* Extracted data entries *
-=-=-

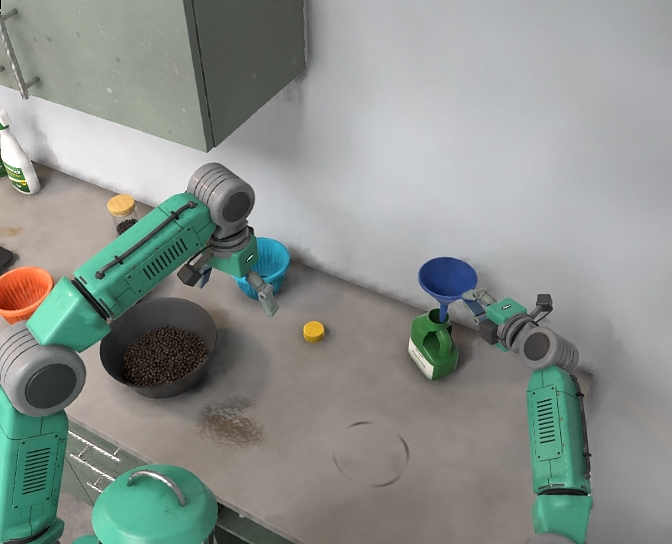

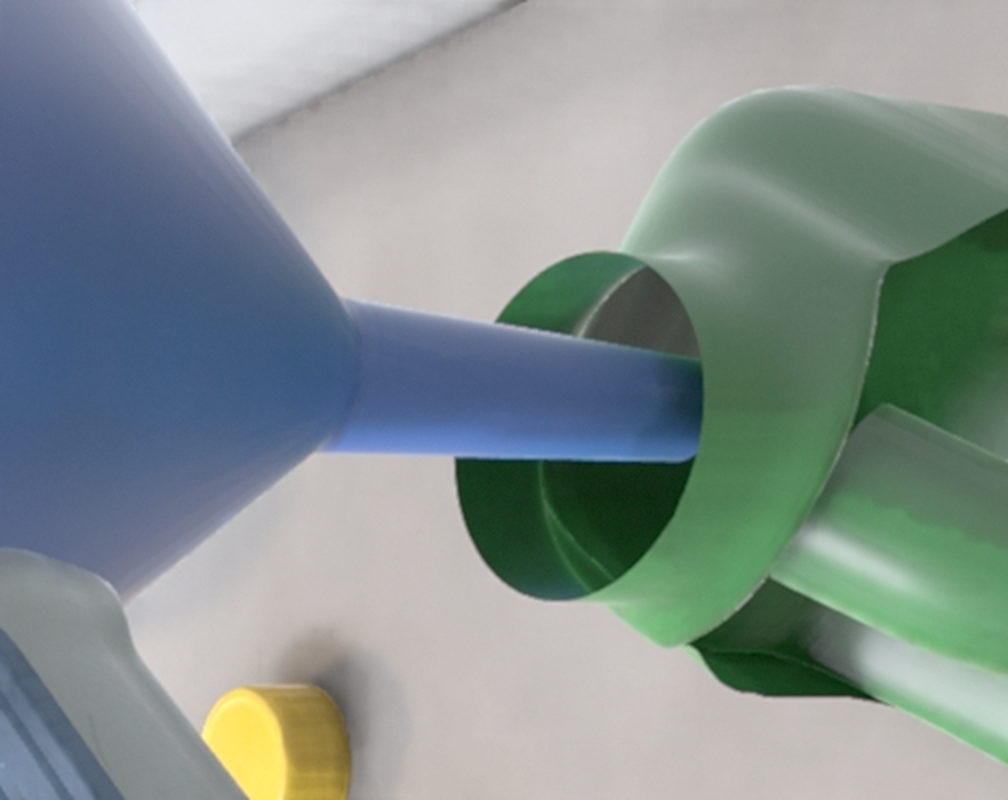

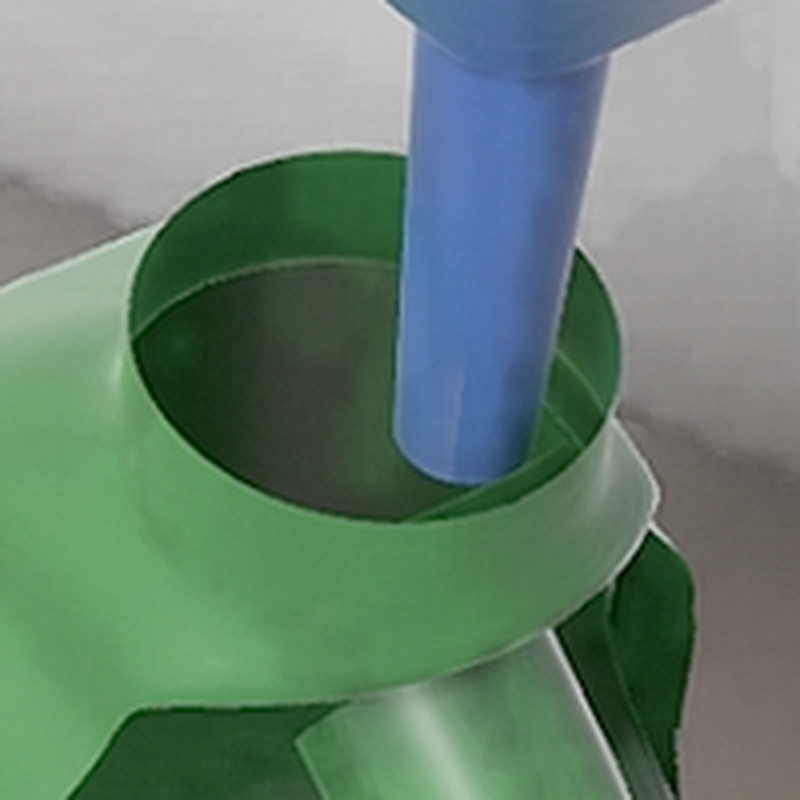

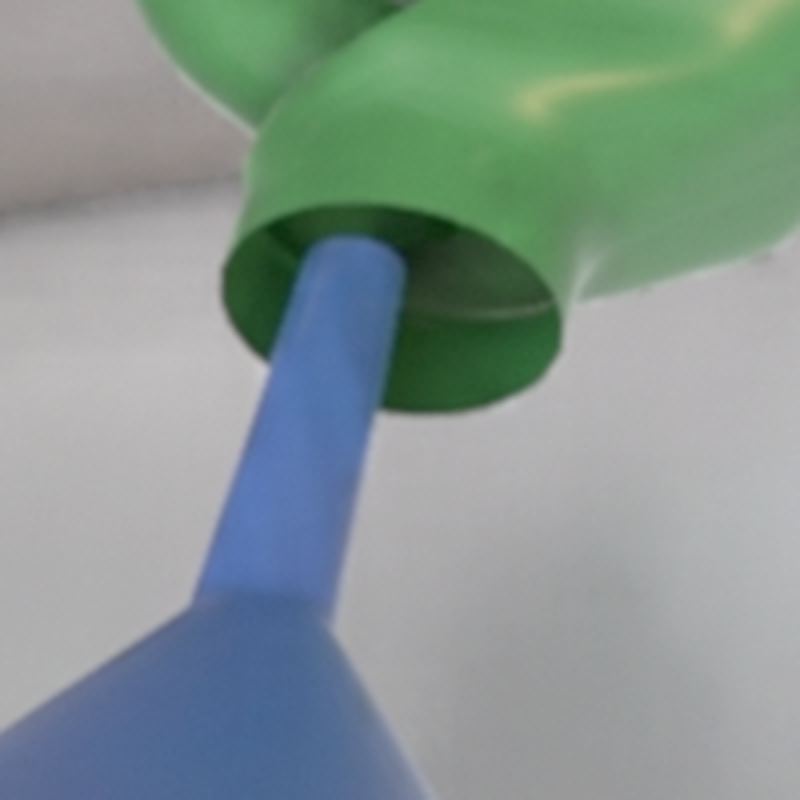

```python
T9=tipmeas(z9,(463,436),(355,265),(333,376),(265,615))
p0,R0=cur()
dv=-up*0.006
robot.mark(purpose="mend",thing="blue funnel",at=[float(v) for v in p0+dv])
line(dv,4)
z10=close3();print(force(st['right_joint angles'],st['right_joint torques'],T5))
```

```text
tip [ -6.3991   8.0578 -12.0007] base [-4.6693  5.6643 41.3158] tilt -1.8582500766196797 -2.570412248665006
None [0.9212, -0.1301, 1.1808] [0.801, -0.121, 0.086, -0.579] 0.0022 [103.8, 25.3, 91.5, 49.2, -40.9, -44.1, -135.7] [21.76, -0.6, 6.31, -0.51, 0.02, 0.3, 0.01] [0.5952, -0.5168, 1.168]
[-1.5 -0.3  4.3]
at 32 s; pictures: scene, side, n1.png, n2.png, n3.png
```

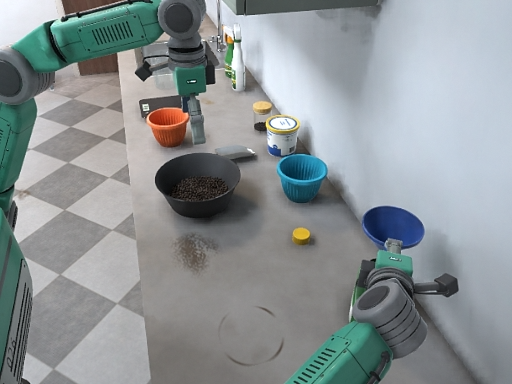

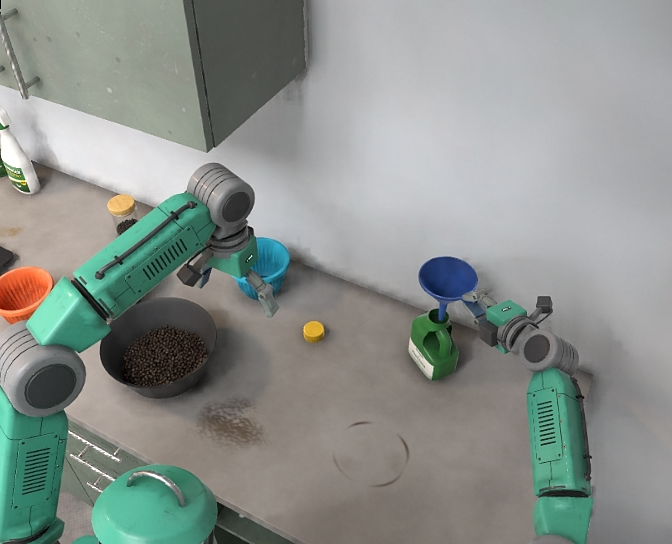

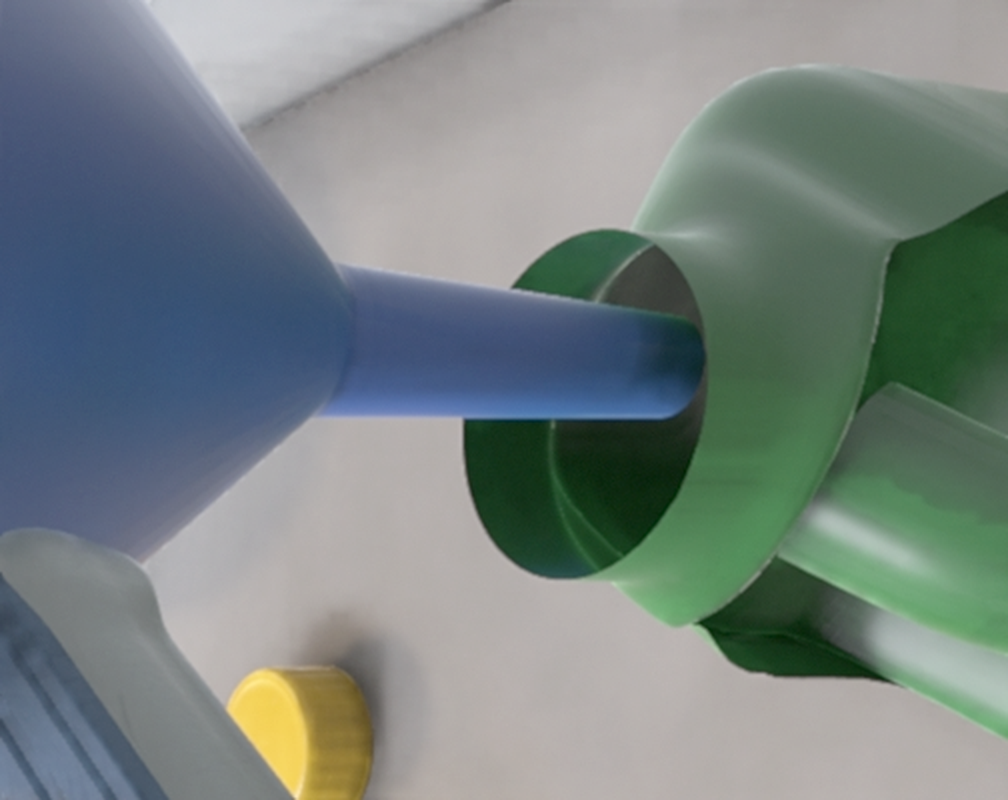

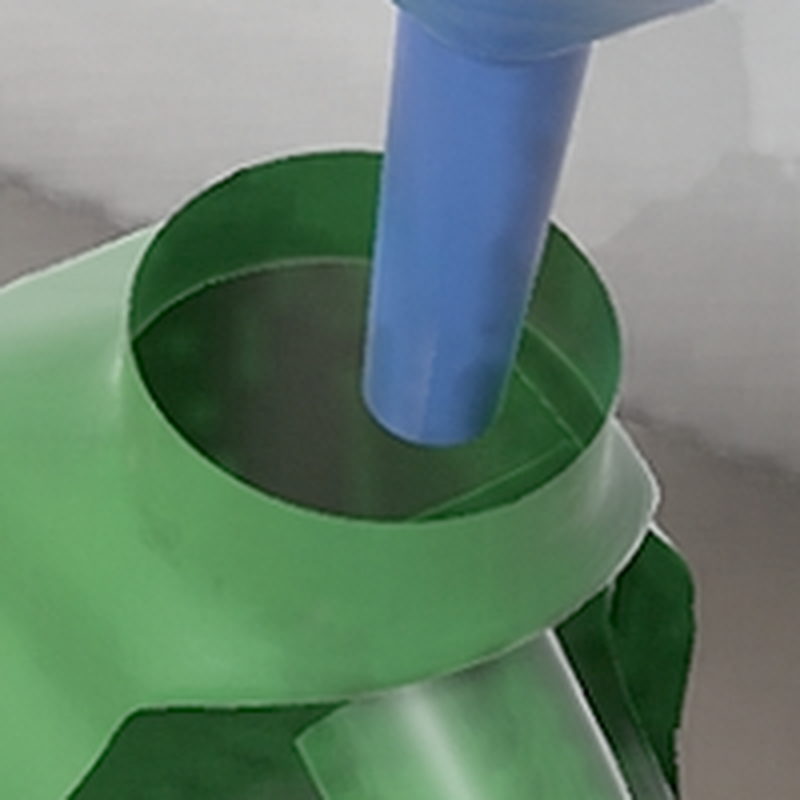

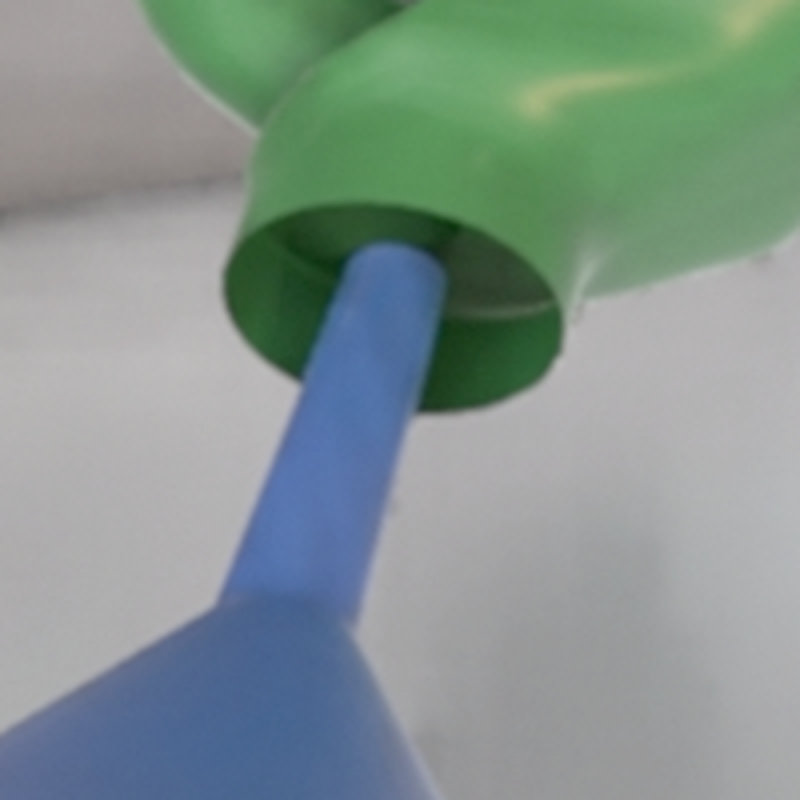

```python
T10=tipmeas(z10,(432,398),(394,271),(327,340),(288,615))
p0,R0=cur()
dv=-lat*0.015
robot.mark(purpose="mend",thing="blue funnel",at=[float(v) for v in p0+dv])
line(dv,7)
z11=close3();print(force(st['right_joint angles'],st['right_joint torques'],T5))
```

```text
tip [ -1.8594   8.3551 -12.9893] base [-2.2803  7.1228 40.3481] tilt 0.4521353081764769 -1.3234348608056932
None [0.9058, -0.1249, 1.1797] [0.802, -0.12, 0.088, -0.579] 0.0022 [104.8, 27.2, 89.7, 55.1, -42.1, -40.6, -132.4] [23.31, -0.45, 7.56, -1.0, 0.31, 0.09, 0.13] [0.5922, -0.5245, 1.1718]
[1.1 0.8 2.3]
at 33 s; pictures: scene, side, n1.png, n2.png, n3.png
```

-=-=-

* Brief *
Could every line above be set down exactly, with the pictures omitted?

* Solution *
```python
T9=tipmeas(z9,(463,436),(355,265),(333,376),(265,615))
p0,R0=cur()
dv=-up*0.006
robot.mark(purpose="mend",thing="blue funnel",at=[float(v) for v in p0+dv])
line(dv,4)
z10=close3();print(force(st['right_joint angles'],st['right_joint torques'],T5))
```

```text
tip [ -6.3991   8.0578 -12.0007] base [-4.6693  5.6643 41.3158] tilt -1.8582500766196797 -2.570412248665006
None [0.9212, -0.1301, 1.1808] [0.801, -0.121, 0.086, -0.579] 0.0022 [103.8, 25.3, 91.5, 49.2, -40.9, -44.1, -135.7] [21.76, -0.6, 6.31, -0.51, 0.02, 0.3, 0.01] [0.5952, -0.5168, 1.168]
[-1.5 -0.3  4.3]
at 32 s; pictures: scene, side, n1.png, n2.png, n3.png
```






```python
T10=tipmeas(z10,(432,398),(394,271),(327,340),(288,615))
p0,R0=cur()
dv=-lat*0.015
robot.mark(purpose="mend",thing="blue funnel",at=[float(v) for v in p0+dv])
line(dv,7)
z11=close3();print(force(st['right_joint angles'],st['right_joint torques'],T5))
```

```text
tip [ -1.8594   8.3551 -12.9893] base [-2.2803  7.1228 40.3481] tilt 0.4521353081764769 -1.3234348608056932
None [0.9058, -0.1249, 1.1797] [0.802, -0.12, 0.088, -0.579] 0.0022 [104.8, 27.2, 89.7, 55.1, -42.1, -40.6, -132.4] [23.31, -0.45, 7.56, -1.0, 0.31, 0.09, 0.13] [0.5922, -0.5245, 1.1718]
[1.1 0.8 2.3]
at 33 s; pictures: scene, side, n1.png, n2.png, n3.png
```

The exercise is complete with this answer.